Activity-dependent glassy cell mechanics II: Non-thermal fluctuations under metabolic activity (2302.13323v2)

Abstract: The glassy cytoplasm, crowded with bio-macromolecules, is fluidized in living cells by mechanical energy derived from metabolism. Characterizing the living cytoplasm as a non-equilibrium system is crucial in elucidating the intricate mechanism that relates cell mechanics to metabolic activities. In this study, we conducted active and passive microrheology in eukaryotic cells, and quantified non-thermal fluctuations from the violation of the fluctuation-dissipation theorem (FDT). The power spectral density corresponding to active force generation was then estimated following the Langevin theory extended to non-equilibrium systems.
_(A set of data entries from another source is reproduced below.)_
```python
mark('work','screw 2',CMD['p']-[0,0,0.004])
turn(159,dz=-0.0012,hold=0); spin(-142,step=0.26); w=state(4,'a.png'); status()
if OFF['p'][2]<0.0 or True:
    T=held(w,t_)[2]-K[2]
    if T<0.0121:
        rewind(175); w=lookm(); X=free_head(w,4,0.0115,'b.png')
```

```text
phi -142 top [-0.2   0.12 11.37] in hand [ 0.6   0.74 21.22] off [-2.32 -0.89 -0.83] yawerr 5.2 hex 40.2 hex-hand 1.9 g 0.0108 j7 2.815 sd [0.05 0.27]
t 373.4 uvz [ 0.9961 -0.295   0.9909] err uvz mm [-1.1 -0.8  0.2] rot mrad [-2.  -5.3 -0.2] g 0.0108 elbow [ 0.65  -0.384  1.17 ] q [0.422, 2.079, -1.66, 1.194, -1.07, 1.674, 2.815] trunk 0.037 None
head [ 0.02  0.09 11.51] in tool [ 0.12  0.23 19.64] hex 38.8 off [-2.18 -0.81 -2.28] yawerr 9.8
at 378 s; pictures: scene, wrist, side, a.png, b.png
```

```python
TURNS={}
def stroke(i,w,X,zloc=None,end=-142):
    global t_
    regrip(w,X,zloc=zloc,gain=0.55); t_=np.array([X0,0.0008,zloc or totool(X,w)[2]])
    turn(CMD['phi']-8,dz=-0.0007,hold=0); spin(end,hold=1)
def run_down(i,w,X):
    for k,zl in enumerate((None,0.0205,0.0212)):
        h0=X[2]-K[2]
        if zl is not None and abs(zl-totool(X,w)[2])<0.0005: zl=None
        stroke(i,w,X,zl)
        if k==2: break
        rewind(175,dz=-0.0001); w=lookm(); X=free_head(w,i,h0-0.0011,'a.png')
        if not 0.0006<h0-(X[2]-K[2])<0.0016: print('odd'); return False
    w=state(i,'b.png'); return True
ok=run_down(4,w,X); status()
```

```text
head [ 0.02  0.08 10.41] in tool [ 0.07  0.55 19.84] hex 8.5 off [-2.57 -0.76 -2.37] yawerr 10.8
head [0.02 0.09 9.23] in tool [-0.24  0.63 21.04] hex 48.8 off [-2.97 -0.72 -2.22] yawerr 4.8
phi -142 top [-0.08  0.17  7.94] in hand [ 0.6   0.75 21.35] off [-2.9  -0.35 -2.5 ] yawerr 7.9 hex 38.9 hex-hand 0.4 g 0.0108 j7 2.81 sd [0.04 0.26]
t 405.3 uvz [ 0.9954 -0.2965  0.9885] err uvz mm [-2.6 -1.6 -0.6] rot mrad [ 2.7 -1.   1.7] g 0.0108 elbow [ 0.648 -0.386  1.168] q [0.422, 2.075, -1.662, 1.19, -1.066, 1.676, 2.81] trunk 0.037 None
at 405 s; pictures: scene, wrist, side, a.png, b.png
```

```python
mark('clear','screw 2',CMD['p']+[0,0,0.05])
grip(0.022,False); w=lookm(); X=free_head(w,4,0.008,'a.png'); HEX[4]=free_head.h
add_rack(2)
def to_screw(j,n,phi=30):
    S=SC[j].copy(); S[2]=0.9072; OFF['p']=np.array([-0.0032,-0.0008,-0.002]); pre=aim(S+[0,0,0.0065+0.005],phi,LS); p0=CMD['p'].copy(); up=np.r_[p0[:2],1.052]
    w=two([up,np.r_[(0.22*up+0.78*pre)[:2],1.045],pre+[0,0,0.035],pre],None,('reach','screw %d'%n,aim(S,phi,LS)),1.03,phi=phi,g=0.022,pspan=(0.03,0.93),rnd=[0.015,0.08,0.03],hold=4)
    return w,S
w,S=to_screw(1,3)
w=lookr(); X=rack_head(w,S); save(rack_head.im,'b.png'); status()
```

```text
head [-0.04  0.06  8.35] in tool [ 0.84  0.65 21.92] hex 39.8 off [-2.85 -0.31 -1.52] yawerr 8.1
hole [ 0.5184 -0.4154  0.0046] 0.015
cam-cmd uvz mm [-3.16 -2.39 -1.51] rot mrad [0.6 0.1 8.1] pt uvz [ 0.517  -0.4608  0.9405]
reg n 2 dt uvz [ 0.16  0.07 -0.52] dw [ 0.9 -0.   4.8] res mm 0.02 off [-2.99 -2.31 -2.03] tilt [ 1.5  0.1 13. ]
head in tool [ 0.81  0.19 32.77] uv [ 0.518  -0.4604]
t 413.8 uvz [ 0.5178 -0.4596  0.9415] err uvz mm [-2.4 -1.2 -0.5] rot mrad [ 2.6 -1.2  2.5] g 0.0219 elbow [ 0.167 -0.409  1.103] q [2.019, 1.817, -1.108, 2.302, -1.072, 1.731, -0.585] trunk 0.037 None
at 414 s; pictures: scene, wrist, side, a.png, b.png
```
Experiments performed while regulating cellular metabolic activity showed that the non-thermal displacement fluctuation, rather than the active non-thermal force, directly correlates with metabolism. We discuss how mechano-enzymes in living cells do not act as a collection of microscopic objects; rather, they generate meso-scale collective fluctuations that directly correlate with enzymatic activity. The correlation is lost at long time scales because of the mesoscopic structural relaxations induced by the metabolic activities. Since the efficiency with which energy is converted to non-thermal fluctuations decreases as the cytoplasm becomes fluidic, the fluidization of the cytoplasm stops at critical jamming. Regardless of the presence or absence of structural relaxations in the cytoplasm, we demonstrate that non-thermal fluctuations in a probe particle can serve as a valuable indicator of those metabolic activities that typically perturb the mechanical environment within cells.